LONDON, England ● The world’s fastest man, Usain Bolt, sent a tremor through the Olympic world when he declared that he did not like the new starting blocks that have been designed for the London Games.
The official Games timing provider, Omega, redesigned the starting blocks for London and they have been introduced at all Diamond League meets this year to give the sprinters a chance to adjust to them before the Games.
But after three races using them, the man whose voice is heard loudest in his sport spoke out against the new design.
“Personally, I think they need to go back to the old blocks,” the 195cm-tall Bolt said.
“The new ones are a bit too short for me. I am a UK shoe size 13 so my feet are big and I can’t get my blocks set the way they normally are. I’m guessing where they should go. I got it good in Rome but not here.
“My reaction time was good, but when I came out of the blocks the execution was not. I wasn’t as comfortable as I should have been. The first 30m wasn’t as good as it should have been. Asafa (Powell) got into his stride much faster than me, but the good thing is I still got out and ran past him.”

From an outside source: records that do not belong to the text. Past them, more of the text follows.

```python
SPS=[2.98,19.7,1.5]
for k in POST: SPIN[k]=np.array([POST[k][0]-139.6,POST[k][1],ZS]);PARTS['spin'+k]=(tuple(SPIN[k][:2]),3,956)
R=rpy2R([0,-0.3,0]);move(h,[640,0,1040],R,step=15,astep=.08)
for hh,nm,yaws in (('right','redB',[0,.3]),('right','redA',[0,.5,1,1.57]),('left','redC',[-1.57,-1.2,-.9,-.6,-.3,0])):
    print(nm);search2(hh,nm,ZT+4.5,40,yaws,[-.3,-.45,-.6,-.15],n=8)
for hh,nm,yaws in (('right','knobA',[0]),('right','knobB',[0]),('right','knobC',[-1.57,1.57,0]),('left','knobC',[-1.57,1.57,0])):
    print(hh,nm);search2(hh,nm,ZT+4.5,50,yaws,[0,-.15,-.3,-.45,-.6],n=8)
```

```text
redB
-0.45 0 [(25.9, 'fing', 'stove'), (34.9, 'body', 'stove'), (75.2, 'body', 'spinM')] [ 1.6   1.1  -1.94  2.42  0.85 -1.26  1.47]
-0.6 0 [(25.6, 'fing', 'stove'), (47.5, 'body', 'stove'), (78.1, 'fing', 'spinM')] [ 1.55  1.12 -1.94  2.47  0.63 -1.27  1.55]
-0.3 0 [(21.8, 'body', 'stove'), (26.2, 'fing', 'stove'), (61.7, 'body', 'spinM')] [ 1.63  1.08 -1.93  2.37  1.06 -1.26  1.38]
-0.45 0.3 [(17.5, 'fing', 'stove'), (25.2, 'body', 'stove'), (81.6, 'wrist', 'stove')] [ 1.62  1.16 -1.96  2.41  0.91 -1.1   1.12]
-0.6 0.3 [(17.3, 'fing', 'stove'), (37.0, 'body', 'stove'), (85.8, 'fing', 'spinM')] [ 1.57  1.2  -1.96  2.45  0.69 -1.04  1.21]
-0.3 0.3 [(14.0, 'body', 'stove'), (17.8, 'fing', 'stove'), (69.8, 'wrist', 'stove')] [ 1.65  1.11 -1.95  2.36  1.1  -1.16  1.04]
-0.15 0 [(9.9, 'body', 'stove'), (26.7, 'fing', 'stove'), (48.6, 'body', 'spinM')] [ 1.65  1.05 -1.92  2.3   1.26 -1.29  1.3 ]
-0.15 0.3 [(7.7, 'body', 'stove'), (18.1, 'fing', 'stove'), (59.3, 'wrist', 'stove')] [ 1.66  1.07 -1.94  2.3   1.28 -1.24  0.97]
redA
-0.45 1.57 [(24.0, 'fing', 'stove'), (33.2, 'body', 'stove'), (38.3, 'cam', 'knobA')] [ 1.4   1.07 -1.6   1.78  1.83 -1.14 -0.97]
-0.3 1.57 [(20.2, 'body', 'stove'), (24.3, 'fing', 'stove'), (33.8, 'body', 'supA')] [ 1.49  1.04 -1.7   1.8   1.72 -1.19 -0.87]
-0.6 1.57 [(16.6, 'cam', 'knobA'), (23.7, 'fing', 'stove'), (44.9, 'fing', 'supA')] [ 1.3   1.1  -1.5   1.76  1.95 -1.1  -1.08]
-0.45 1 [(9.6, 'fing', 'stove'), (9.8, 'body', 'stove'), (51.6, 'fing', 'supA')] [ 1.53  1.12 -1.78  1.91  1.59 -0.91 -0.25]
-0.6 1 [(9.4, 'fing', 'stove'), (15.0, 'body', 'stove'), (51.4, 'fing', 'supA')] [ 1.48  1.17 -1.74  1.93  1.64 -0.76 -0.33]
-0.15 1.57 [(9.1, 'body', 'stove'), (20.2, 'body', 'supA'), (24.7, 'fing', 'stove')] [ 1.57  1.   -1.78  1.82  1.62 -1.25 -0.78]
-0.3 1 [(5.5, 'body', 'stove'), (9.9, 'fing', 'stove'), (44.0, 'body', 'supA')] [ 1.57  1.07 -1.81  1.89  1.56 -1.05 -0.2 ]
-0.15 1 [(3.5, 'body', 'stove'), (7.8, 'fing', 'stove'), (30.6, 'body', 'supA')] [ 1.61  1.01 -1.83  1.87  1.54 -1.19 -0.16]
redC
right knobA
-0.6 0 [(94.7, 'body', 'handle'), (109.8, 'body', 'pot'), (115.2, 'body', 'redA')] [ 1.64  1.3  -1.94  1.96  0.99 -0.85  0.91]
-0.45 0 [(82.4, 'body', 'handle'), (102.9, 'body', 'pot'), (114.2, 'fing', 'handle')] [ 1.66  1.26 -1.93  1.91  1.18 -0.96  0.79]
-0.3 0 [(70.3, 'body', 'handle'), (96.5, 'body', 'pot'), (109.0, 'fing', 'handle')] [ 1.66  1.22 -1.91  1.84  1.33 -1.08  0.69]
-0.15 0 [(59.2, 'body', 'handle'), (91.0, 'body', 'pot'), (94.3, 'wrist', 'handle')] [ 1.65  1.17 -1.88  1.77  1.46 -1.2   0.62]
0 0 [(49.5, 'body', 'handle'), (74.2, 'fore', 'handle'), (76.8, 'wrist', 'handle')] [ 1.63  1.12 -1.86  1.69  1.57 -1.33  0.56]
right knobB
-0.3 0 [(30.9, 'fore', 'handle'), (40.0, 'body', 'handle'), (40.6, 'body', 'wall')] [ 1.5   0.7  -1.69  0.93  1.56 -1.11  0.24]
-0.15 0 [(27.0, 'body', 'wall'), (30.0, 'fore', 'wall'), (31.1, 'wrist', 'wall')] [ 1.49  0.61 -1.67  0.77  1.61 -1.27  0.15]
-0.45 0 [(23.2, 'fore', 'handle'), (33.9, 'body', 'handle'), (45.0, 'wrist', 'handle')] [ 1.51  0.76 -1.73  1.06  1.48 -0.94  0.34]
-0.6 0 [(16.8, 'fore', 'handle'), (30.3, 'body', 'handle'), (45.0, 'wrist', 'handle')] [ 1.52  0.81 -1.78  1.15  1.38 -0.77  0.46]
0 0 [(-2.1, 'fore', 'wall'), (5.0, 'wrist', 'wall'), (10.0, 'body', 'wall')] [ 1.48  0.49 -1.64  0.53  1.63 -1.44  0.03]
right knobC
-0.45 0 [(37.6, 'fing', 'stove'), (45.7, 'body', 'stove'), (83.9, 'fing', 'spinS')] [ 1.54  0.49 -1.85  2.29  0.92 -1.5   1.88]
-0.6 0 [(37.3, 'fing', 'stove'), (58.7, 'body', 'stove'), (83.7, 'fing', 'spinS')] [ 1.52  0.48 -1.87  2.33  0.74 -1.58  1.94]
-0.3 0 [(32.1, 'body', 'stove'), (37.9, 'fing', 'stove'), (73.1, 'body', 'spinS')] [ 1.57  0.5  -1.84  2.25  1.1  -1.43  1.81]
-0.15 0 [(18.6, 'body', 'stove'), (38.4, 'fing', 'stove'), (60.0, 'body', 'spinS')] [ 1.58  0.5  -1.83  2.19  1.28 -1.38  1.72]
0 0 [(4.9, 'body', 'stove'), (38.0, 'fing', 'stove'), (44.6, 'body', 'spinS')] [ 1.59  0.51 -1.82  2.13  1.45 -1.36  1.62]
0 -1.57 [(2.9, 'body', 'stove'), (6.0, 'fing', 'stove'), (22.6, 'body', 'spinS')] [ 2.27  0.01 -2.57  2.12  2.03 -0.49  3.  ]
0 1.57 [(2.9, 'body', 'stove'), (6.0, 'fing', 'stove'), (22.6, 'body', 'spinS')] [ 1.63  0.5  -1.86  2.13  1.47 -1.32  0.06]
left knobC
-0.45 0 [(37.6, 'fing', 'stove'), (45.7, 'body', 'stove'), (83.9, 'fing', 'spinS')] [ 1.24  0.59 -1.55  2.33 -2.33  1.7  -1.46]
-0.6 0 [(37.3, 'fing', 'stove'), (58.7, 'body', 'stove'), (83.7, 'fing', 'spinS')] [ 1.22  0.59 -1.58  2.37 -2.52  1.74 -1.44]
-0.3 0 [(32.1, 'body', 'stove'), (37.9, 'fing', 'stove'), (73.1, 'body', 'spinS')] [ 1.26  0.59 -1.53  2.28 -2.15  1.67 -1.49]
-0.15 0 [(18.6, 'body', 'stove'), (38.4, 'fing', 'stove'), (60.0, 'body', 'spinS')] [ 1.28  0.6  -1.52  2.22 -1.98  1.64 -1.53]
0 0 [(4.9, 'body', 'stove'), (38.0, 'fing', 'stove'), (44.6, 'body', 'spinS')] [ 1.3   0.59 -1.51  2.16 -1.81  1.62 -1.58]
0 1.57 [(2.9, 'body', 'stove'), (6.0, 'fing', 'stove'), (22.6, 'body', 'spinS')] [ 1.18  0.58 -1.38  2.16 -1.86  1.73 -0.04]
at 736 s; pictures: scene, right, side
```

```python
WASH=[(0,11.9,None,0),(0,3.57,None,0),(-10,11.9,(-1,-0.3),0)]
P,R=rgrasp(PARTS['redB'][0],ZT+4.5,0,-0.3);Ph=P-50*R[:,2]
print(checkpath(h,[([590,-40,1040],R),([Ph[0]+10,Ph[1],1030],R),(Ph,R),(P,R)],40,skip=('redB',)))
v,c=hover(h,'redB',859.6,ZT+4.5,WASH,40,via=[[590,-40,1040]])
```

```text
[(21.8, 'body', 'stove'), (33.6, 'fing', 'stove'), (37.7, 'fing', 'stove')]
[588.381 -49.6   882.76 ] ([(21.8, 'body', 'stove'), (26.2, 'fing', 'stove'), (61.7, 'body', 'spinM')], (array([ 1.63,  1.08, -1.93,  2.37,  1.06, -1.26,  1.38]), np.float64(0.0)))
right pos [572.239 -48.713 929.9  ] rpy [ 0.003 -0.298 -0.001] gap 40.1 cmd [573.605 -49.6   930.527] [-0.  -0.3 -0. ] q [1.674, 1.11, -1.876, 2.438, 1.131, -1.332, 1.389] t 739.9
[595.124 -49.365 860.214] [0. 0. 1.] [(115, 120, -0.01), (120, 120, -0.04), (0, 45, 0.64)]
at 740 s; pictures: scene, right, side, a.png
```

Bolt has produced the two fastest times in the world this year (9.76sec in Rome last week and 9.79sec in Oslo yesterday) using the blocks, but his dissatisfaction with them will be noted by the powers-that-be.
“I think they really need to look into the blocks, because they are not really so comfortable for me,” the Olympic 100m and 200m champion said.
“I hope they adjust them or something. I am not hot on those blocks right now.”
Omega Timing did a media briefing on the new blocks at the London Olympic stadium a month ago, where the company’s experts explained that the new blocks measured false starts more accurately because they used electronic rather than mechanical parts.
The company also took the opportunity to redesign the blocks with a thinner central bar (from 80mm down to 50mm) between wider footrests, which were supposed to give athletes a greater range of positions in which to start.
Omega said this would particularly assist smaller female athletes, many of whom preferred to start with their feet closer together than the old blocks allowed. But it appears to have had the opposite effect on the biggest man in the sprinting world, Bolt.
The obvious solution for Omega would be to express-post a set of the new blocks to Bolt in Jamaica so he can use them in training and adjust to them for the Olympics, although he’s in no hurry to try them again.
He said one of the reasons he had no concerns about earning his place in the Jamaican team at their hotly contested Olympic trials later this month was because the new blocks would not be used there.
The other reason is that he’s “in good nick”, after maintaining his ascendancy over former world record-holder and fellow Jamaican Powell yesterday.
Bolt was made to work harder than he has for a long time to earn his victory, after Powell made a superior start and led the race until 70m.
The 200m man used his greater endurance to overhaul his rival and claim the victory but he only won by half a metre as Powell produced his fastest race of the year. “People forget that Asafa is a 9.8 runner all the time,” Bolt said.
“It was good to have someone pushing me. I normally come from the back, that’s how I run. But I still feel I need to get consistency with my race. My start is letting me down a bit. I am not in the shape yet where I can say that no one can beat me. I am working on getting into that shape so I can be confident that no one can beat me.”
Despite the loss, Powell was encouraged by the narrowness of his defeat. “People have said that I fold under pressure and I started to believe it, so today I showed myself that I can do it,” he said. “In such a fast race, it’s been four years since I was that close to him.”
Meanwhile, another of the sport’s greats, reigning Olympic 5000m champion and world record-holder Kenenisa Bekele, is in danger of losing the chance to defend his Olympic title after he was the fifth Ethiopian across the finish line in the 5000m.
Dejen Gebremeskel won in 12:58.92, Bekele’s younger brother Tariku was fourth (13:00.41), just ahead of his sibling, who still set a season’s best of 13:00.54.
He is now ranked fifth nationally and needs to get himself into the top three.